- Hoff Township, Minnesota Location within the state of Minnesota Hoff Township, Minnesota Hoff Township, Minnesota (the United States)
- Coordinates: 45°27′33″N 95°41′29″W﻿ / ﻿45.45917°N 95.69139°W
- Country: United States
- State: Minnesota
- County: Pope

Area
- • Total: 36.0 sq mi (93.2 km^{2})
- • Land: 35.9 sq mi (93.1 km^{2})
- • Water: 0 sq mi (0.0 km^{2})
- Elevation: 1,070 ft (326 m)

Population (2000)
- • Total: 195
- • Density: 5.4/sq mi (2.1/km^{2})
- Time zone: UTC-6 (Central (CST))
- • Summer (DST): UTC-5 (CDT)
- FIPS code: 27-29456
- GNIS feature ID: 0664490

= Hoff Township, Pope County, Minnesota =

Hoff Township is a township in Pope County, Minnesota, United States. The population was 162 at the 2020 census.

Hoff Township was named after Hof Municipality in the old Hedmark county in Norway.

==Geography==
According to the United States Census Bureau, the township has a total area of 36.0 sqmi, of which 36.0 sqmi is land and 0.03% is water.

==Demographics==
As of the census of 2000, there were 195 people, 61 households, and 53 families residing in the township. The population density was 5.4 PD/sqmi. There were 65 housing units at an average density of 1.8 /sqmi. The racial makeup of the township was 92.82% White, 4.10% African American, 1.54% from other races, and 1.54% from two or more races. Hispanic or Latino of any race were 2.56% of the population.

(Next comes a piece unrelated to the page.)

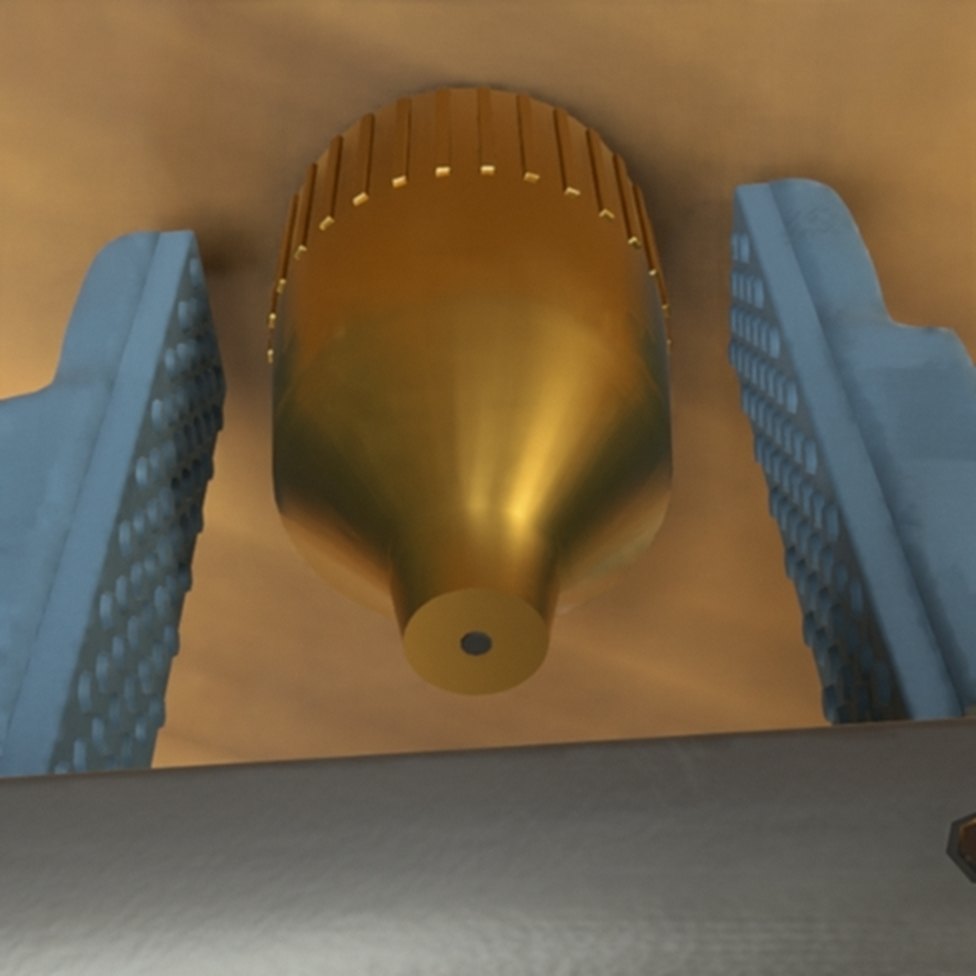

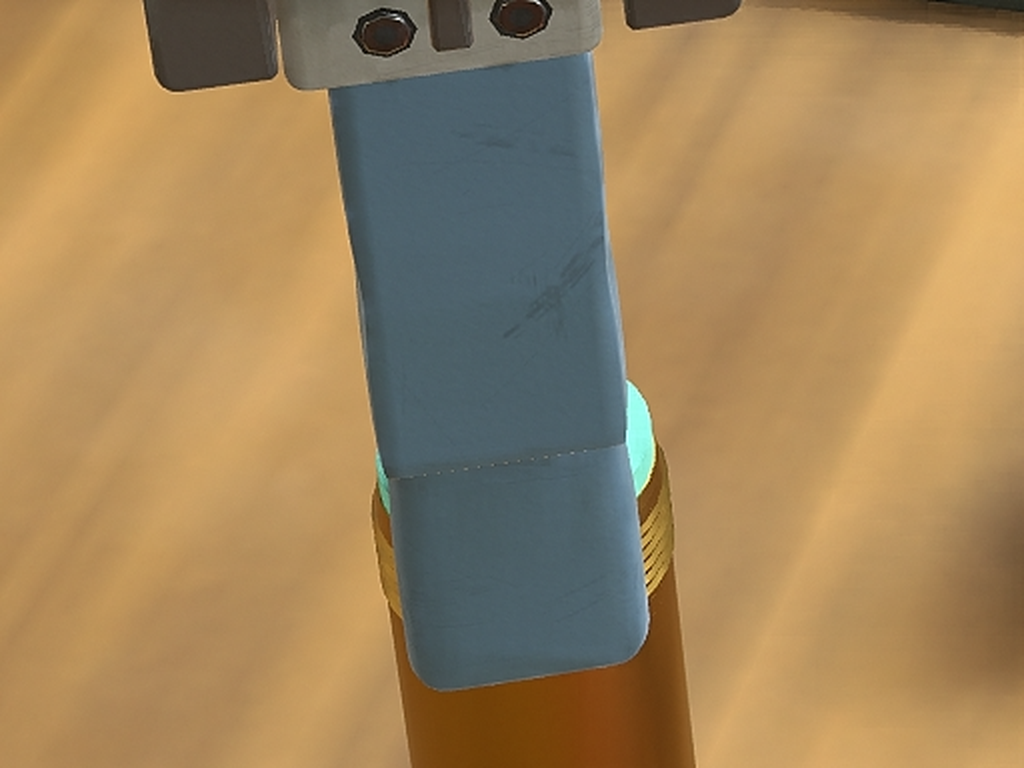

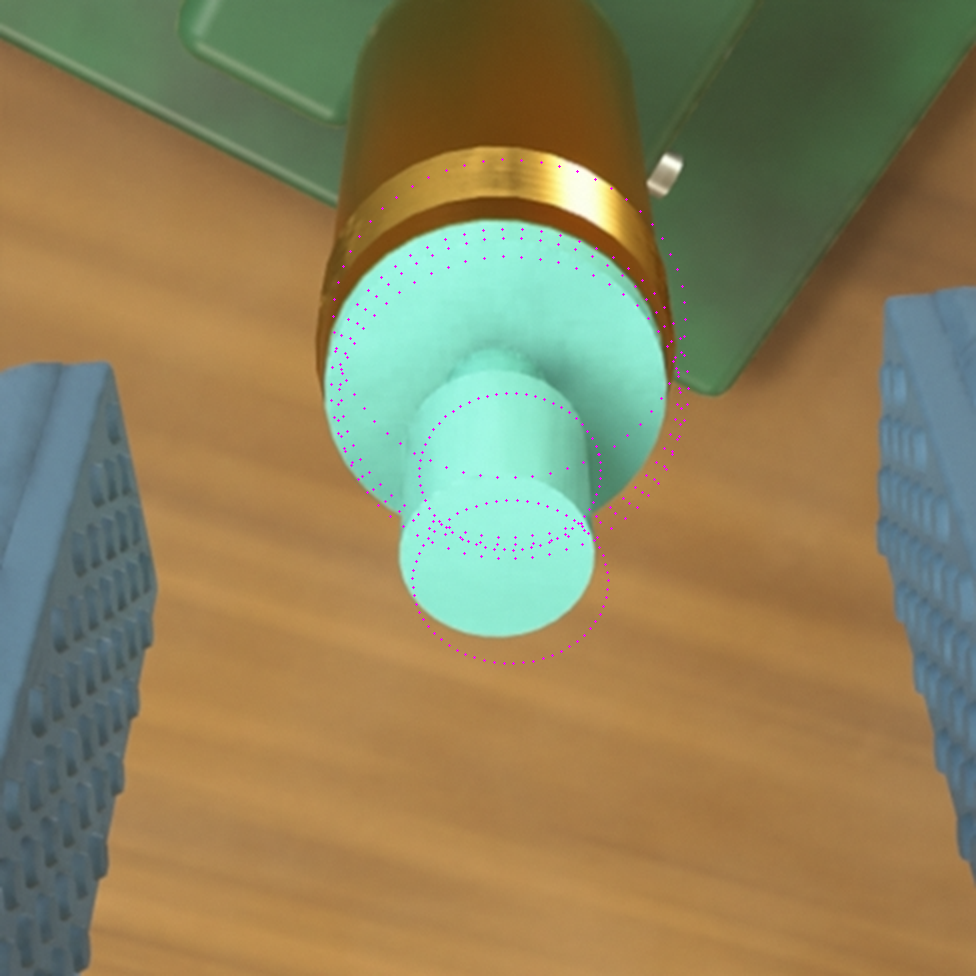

There were 61 households, out of which 42.6% had children under the age of 18 living with them, 75.4% were married couples living together, 6.6% had a female householder with no husband present, and 13.1% were non-families. 9.8% of all households were made up of individuals, and 3.3% had someone living alone who was 65 years of age or older. The average household size was 3.20 and the average family size was 3.42.

In the township the population was spread out, with 34.4% under the age of 18, 8.7% from 18 to 24, 21.5% from 25 to 44, 23.6% from 45 to 64, and 11.8% who were 65 years of age or older. The median age was 38 years. For every 100 females, there were 114.3 males. For every 100 females age 18 and over, there were 106.5 males.

The median income for a household in the township was $41,667, and the median income for a family was $42,292. Males had a median income of $31,607 versus $15,000 for females. The per capita income for the township was $15,496. About 5.9% of families and 7.7% of the population were below the poverty line, including 15.3% of those under the age of eighteen and 8.7% of those 65 or over.